Dogs aren’t used 24 hours a day, and even low-dose scanners can’t detect drugs hidden in an orifice, said Baumann, who still consults for the union.

It’s common for prison visitors to hide a baggie of drugs in their bodies, remove it in a bathroom and give it to an inmate with a kiss, Baumann said. Others have been brazening enough to use tennis rackets to lob balls stuffed with drugs over prison fences. One elderly couple attempted to throw a football containing drugs over the fence of the California Rehabilitation Center in Norco (Riverside County) to help their son pay off a drug debt but couldn’t make it over.

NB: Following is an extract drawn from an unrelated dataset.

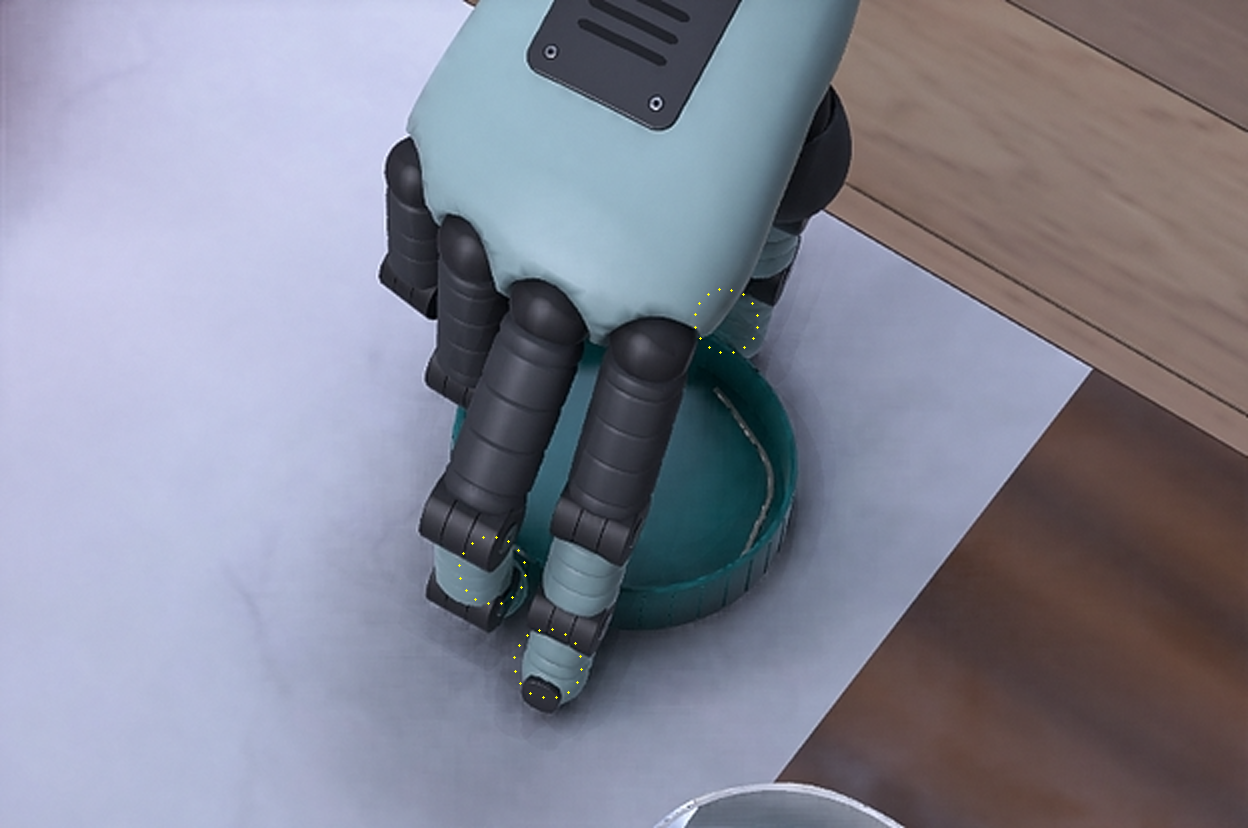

Baumann said the state would have to spend untold tax dollars to close the loopholes, and there’s no guarantee drugs wouldn’t find another way inside prison walls. He acknowledged that a few “dirty” staff members have contributed to the prison drug epidemic but said inmates often snitch on them or other inmates.

“Prison drug smuggling is absolutely the purest form of capitalism,” Baumann said.

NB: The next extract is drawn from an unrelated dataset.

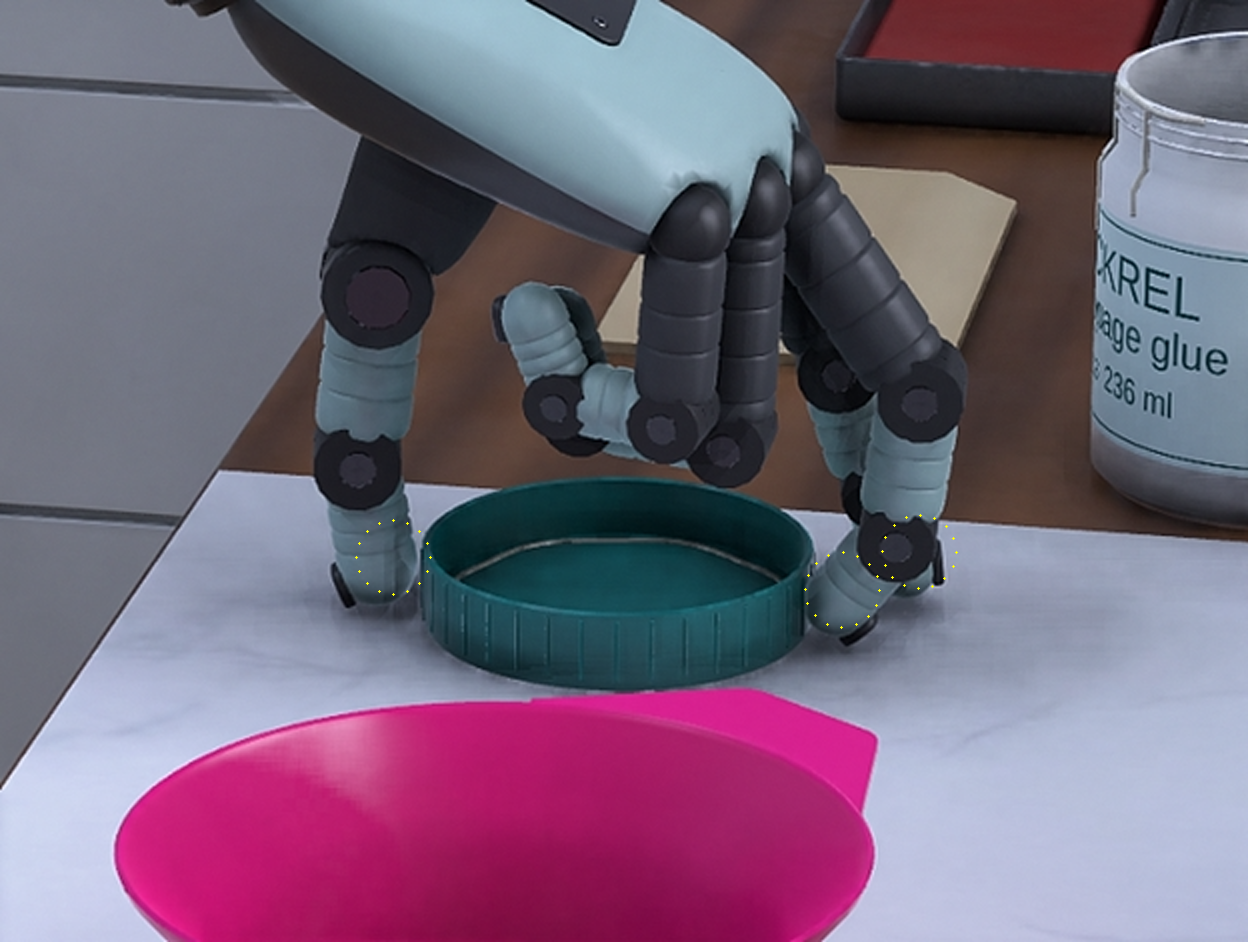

Overdoses climbed to the fourth-leading cause of death among California prisoners in 2017, outpacing deaths from infectious diseases, suicide and homicide, and trailing cancer, cardiovascular disease and end-stage liver disease.

“It’s a really big problem,” said Donald Specter, executive director of the Berkeley nonprofit Prison Law Office, which provides free legal services to inmates. No one can pinpoint exactly why overdoses are rising so quickly, or if it’s because of more drugs coming into the prisons or more potent strains, he said.

State Sen. Nancy Skinner, D-Berkeley, chairwoman of the Senate Public Safety Committee, points to fentanyl, a synthetic opioid that is up to 100 times more potent than morphine.

“One of the horrible things about fentanyl is that it can be used in such tiny quantities that it’s so much harder to detect,” she said.

Last year in late April, 14 men incarcerated at Mule Creek State Prison in Amador County became sick on a substance later identified as fentanyl. One later died. An inmate suspected as the distributor was given a disciplinary infraction, and his case was turned over to the local district attorney’s office, Waters said.

Fentanyl has found its way into what is supposed to be one of the state’s most secure prison facilities, contributing to the deaths of at least four men on San Quentin’s Death Row in the past two years, according to autopsy reports.

Joe Abbott, 49, died of acute multiple illicit drug intoxication on Jan. 31, 2018. A toxicology report found both methamphetamine and fentanyl in his system. A few months earlier, on Nov. 2, 2017, 40-year-old condemned inmate Emilio Avalos died of acute fentanyl intoxication, according to his autopsy.

Convicted killers Herminio Serna, 53, and Joseph Perez Jr., 47, died just one day apart on Dec. 3 and 4, respectively. Officials cited unknown causes at the time. But an internal email obtained by The Chronicle on Dec. 5 showed that San Quentin officials called an emergency meeting to discuss a lethal strain of contraband inside the facility.

Autopsies concluded that both Serna and Perez died of acute drug intoxication, according to Marin County Chief Deputy Coroner Roger Fielding. Both men tested positive for fentanyl and other drugs. Investigations into those deaths are pending.

Skinner said this year’s state prison budget will focus more on the root cause of overdoses. “If we want to lessen the hospitalizations and the deaths,” she said, “we’ll need to be utilizing the substitutes, meaning medically assisted treatments.”

This can include methadone or other treatment drugs as well as counseling. Inmate advocates are pushing for this strategy over interdiction.

“In last year’s budget the prison system got some money to try to keep the drugs out of the prison, which is almost an impossible task,” Specter said. “We have to tackle the source of the problem, which is addiction.”